Conditional moments of noncausal alpha-stable processes and the prediction of bubble crash odds (1805.05397v4)

Abstract: Noncausal, or anticipative, heavy-tailed processes generate trajectories featuring locally explosive episodes akin to speculative bubbles in financial time series data. For $(X_t)$ a two-sided infinite $\alpha$-stable moving average (MA), conditional moments up to integer order four are shown to exist provided $(X_t)$ is anticipative enough, despite the process featuring infinite marginal variance.

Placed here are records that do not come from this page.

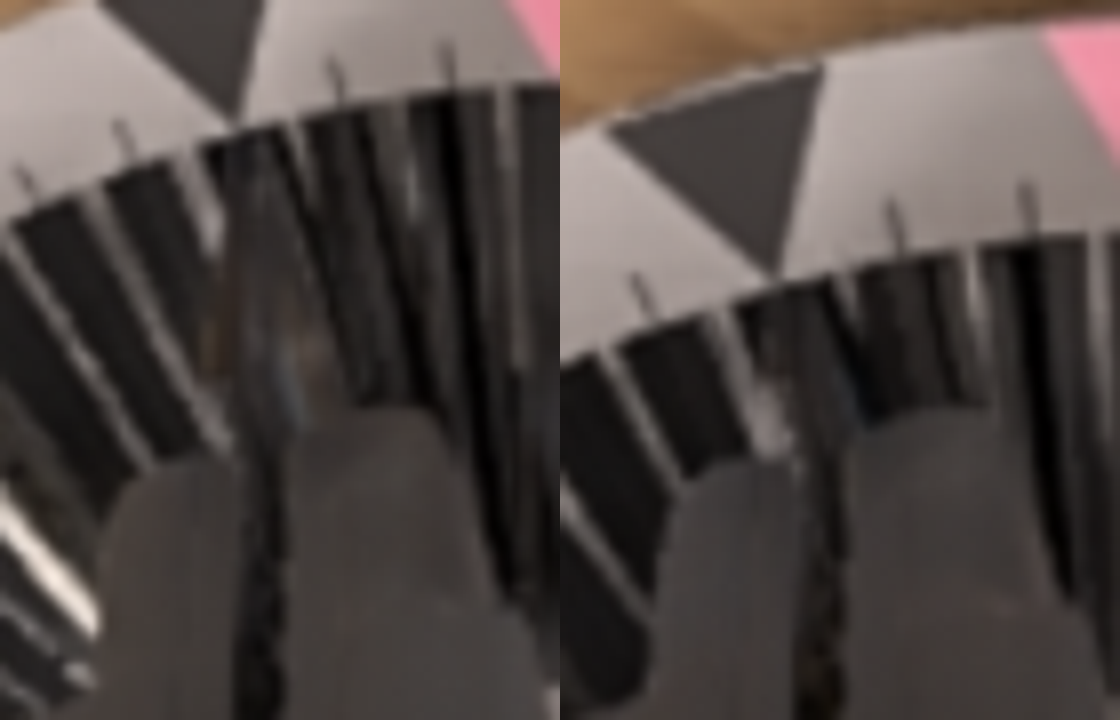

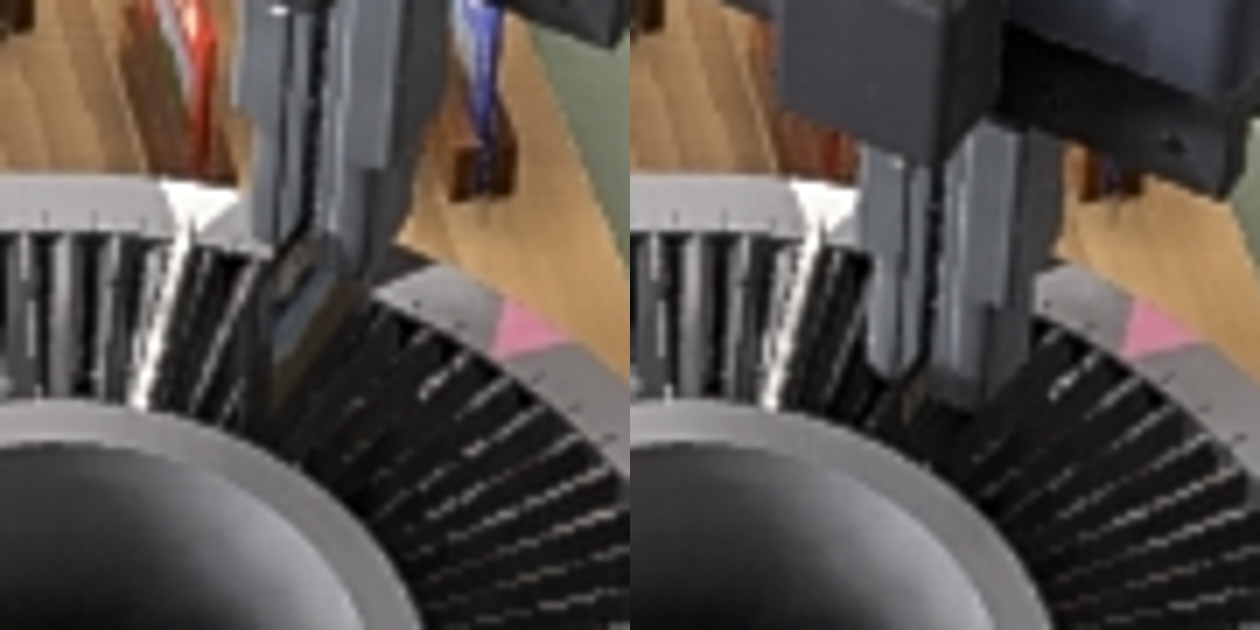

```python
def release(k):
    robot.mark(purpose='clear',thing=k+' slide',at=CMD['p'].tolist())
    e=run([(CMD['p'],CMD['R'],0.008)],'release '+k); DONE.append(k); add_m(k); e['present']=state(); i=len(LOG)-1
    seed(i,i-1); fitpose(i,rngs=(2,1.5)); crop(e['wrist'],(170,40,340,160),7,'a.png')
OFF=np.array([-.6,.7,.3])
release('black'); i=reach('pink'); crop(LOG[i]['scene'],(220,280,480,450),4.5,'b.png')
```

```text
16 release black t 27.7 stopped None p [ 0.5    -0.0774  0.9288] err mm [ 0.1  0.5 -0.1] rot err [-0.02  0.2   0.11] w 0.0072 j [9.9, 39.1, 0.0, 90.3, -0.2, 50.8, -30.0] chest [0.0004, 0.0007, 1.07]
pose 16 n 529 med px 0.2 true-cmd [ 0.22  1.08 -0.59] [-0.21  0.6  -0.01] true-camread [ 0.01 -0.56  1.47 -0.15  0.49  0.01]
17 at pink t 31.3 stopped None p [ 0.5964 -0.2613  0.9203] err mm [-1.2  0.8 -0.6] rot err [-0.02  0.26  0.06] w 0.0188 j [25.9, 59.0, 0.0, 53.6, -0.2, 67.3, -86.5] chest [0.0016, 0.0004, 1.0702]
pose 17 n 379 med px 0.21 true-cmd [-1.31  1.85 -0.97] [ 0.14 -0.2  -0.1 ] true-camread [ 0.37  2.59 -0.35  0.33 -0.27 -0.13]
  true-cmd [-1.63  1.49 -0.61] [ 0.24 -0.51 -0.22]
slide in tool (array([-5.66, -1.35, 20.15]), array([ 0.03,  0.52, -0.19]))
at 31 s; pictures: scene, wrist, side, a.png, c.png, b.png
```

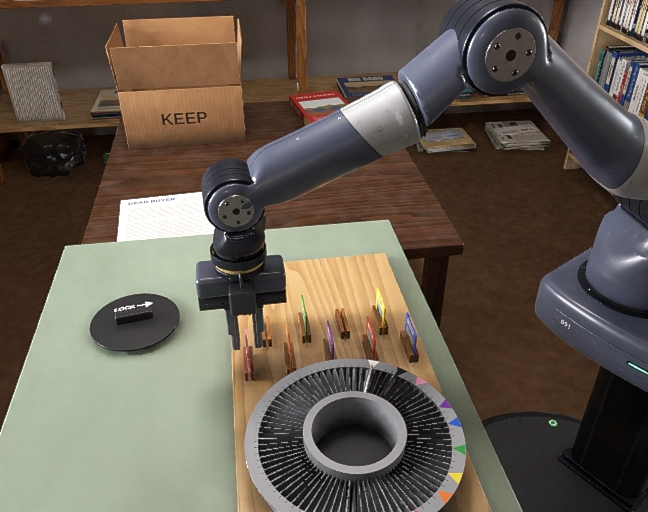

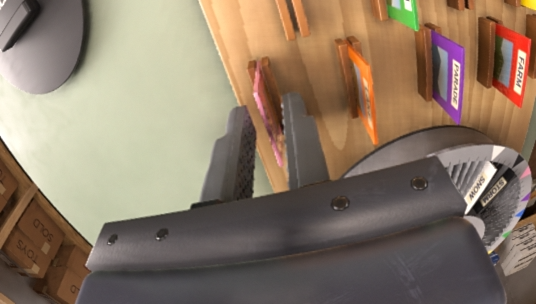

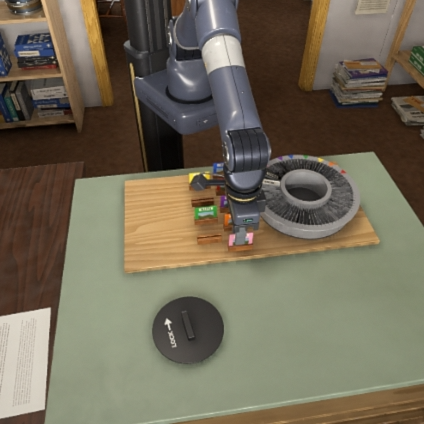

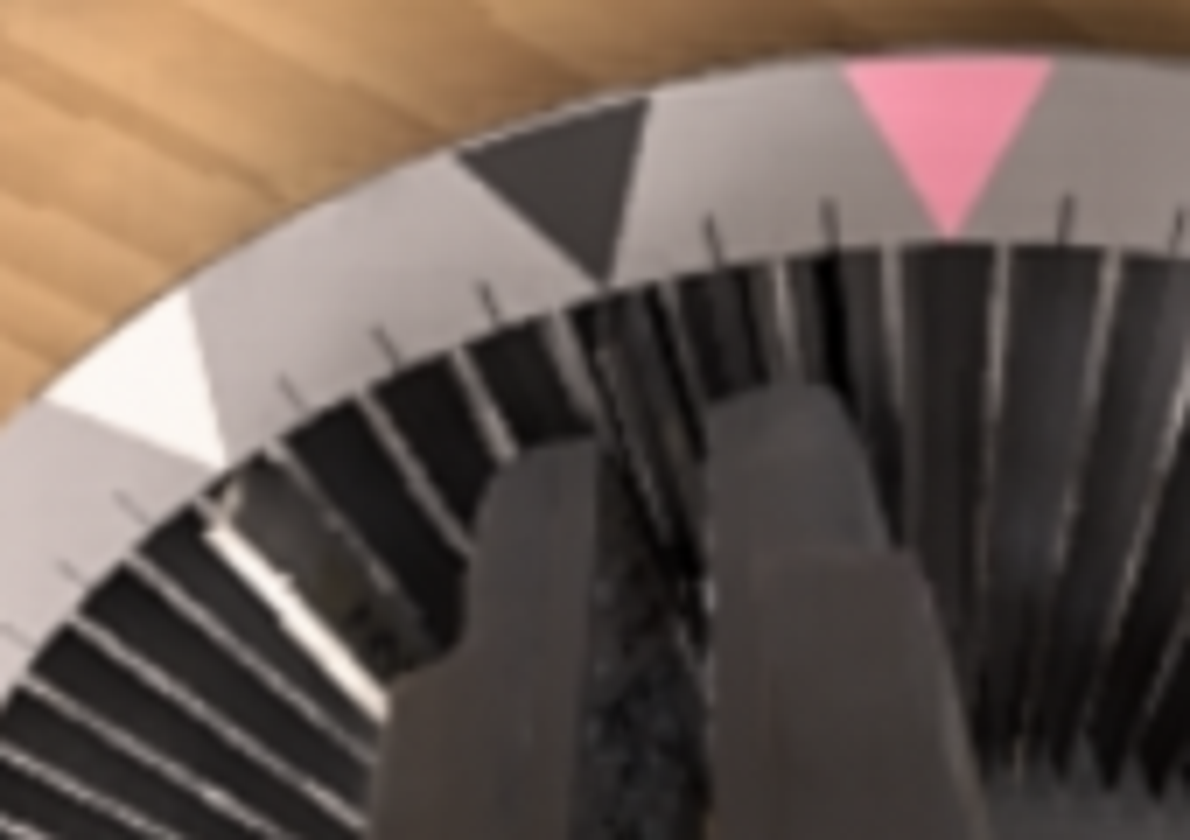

Formulae of these moments at any forecast horizon under any admissible parameterisation are provided. Under the assumption of errors with regularly varying tails, closed-form formulae of the predictive distribution during explosive bubble episodes are obtained and expressions of the ex ante crash odds at any horizon are available. It is found that the noncausal autoregression of order 1 (AR(1)) with AR coefficient $\rho$ and tail exponent $\alpha$ generates bubbles whose survival distributions are geometric with parameter $\rho^{\alpha}$. This property extends to bubbles with arbitrarily-shaped collapse after the peak, provided the inflation phase is noncausal AR(1)-like. It appears that mixed causal-noncausal processes generate explosive episodes with dynamics `a la Blanchard and Watson (1982) which could reconcile rational bubbles with tail exponents greater than 1. Applications of the conditional moments to bubble modelling by noncausal processes are discussed and the use of the closed-form crash odds is illustrated on the Nasdaq and S&P500 series.